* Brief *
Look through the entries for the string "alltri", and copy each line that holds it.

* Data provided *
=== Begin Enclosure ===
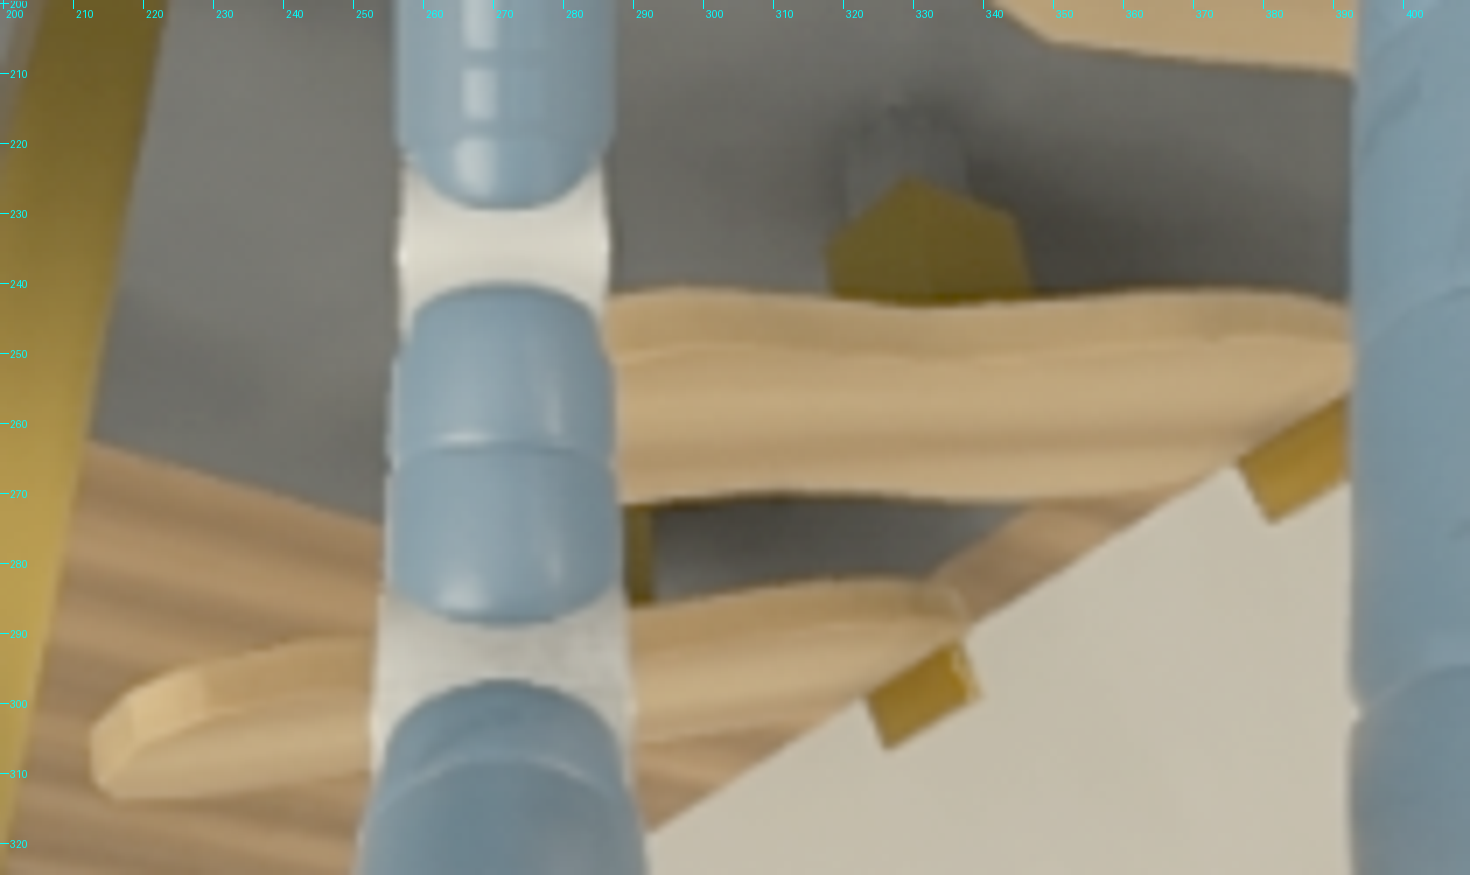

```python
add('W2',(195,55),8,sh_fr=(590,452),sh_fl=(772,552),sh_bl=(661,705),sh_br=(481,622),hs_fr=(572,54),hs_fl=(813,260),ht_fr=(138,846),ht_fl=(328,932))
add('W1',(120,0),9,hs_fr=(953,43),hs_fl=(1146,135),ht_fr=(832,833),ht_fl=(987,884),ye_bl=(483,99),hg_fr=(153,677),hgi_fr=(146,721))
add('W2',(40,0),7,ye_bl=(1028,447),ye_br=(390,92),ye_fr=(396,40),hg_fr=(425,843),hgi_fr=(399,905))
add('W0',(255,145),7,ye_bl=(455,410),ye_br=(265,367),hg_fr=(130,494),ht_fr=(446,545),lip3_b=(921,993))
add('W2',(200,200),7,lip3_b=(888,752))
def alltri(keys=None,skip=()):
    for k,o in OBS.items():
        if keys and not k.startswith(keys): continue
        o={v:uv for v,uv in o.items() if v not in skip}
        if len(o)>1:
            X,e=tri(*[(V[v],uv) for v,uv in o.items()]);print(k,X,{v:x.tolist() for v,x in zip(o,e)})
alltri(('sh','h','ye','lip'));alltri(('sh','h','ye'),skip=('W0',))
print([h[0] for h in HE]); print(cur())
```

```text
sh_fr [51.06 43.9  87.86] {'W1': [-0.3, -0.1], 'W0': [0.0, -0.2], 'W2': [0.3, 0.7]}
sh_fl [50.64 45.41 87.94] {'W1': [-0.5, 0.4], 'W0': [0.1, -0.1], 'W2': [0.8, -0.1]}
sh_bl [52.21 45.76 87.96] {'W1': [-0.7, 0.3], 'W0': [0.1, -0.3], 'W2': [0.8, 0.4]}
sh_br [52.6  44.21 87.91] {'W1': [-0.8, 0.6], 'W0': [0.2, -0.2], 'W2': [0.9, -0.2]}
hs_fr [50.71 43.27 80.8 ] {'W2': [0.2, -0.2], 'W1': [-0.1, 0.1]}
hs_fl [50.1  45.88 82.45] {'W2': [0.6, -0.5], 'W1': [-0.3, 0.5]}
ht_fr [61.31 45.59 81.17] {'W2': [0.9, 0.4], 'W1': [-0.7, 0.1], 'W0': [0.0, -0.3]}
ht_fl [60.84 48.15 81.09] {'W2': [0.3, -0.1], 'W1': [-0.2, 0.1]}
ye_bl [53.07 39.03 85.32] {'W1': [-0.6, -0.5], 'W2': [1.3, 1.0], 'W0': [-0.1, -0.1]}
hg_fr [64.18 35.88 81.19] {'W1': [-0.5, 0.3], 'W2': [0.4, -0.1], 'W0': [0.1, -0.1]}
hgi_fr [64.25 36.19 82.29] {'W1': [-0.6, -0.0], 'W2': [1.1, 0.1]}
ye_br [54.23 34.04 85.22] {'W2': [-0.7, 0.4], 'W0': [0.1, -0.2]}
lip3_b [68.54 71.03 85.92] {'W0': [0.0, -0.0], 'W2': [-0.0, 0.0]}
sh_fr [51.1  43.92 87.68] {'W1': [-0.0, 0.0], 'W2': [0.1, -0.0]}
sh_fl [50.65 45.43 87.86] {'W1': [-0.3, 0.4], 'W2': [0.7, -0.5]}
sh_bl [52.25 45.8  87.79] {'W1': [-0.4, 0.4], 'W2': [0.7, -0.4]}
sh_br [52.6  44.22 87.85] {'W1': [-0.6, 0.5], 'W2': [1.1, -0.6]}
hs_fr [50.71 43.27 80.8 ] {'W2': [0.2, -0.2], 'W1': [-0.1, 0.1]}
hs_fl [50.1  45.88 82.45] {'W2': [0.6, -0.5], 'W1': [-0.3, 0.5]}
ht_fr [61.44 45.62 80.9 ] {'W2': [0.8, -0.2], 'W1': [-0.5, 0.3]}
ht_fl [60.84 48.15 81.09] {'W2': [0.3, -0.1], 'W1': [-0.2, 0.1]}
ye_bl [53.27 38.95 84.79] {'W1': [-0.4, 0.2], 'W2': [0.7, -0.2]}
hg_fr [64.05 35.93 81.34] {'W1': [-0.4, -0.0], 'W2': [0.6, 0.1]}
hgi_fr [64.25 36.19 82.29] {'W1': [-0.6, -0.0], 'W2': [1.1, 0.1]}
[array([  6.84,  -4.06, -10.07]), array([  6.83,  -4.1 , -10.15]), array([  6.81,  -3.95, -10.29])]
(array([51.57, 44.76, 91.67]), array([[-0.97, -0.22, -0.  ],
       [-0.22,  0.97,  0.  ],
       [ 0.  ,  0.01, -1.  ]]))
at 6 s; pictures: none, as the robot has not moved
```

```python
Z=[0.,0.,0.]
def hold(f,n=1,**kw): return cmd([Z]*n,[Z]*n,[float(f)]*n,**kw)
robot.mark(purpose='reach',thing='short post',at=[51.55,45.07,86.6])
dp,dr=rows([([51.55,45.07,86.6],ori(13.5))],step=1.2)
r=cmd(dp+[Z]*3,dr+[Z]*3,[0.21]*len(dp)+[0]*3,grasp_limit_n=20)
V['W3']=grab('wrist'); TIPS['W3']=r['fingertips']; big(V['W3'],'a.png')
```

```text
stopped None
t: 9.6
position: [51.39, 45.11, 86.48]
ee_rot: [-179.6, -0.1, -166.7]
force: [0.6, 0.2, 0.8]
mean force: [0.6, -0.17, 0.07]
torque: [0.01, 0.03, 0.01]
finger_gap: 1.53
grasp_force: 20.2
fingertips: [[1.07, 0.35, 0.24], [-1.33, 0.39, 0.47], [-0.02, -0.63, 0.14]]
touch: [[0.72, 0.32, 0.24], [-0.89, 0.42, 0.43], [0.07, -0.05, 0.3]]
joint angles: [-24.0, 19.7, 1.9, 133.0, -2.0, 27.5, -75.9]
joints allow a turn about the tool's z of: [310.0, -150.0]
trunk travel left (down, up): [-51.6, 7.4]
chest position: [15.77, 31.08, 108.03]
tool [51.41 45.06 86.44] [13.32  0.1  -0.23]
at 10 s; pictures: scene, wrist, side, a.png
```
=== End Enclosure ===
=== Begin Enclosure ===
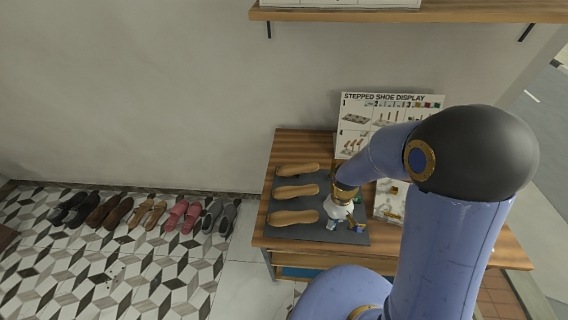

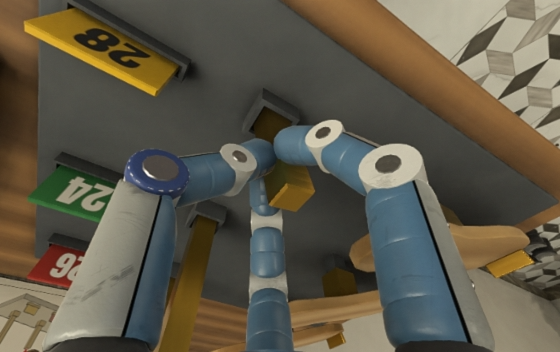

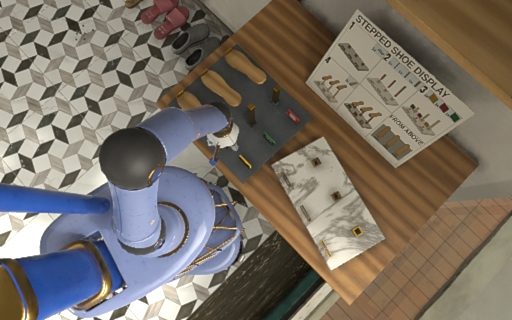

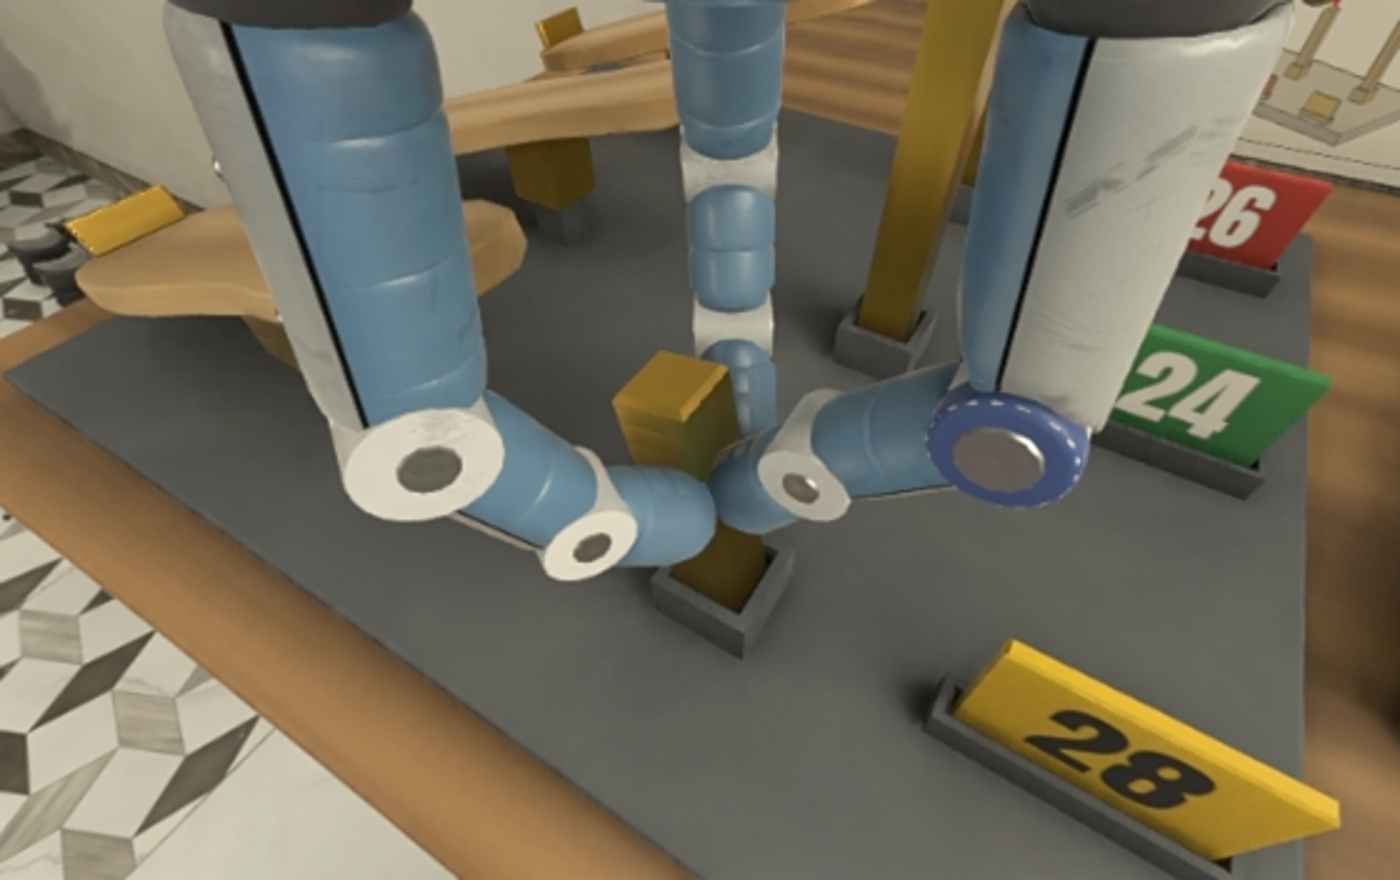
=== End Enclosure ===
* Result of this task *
def alltri(keys=None,skip=()):
alltri(('sh','h','ye','lip'));alltri(('sh','h','ye'),skip=('W0',))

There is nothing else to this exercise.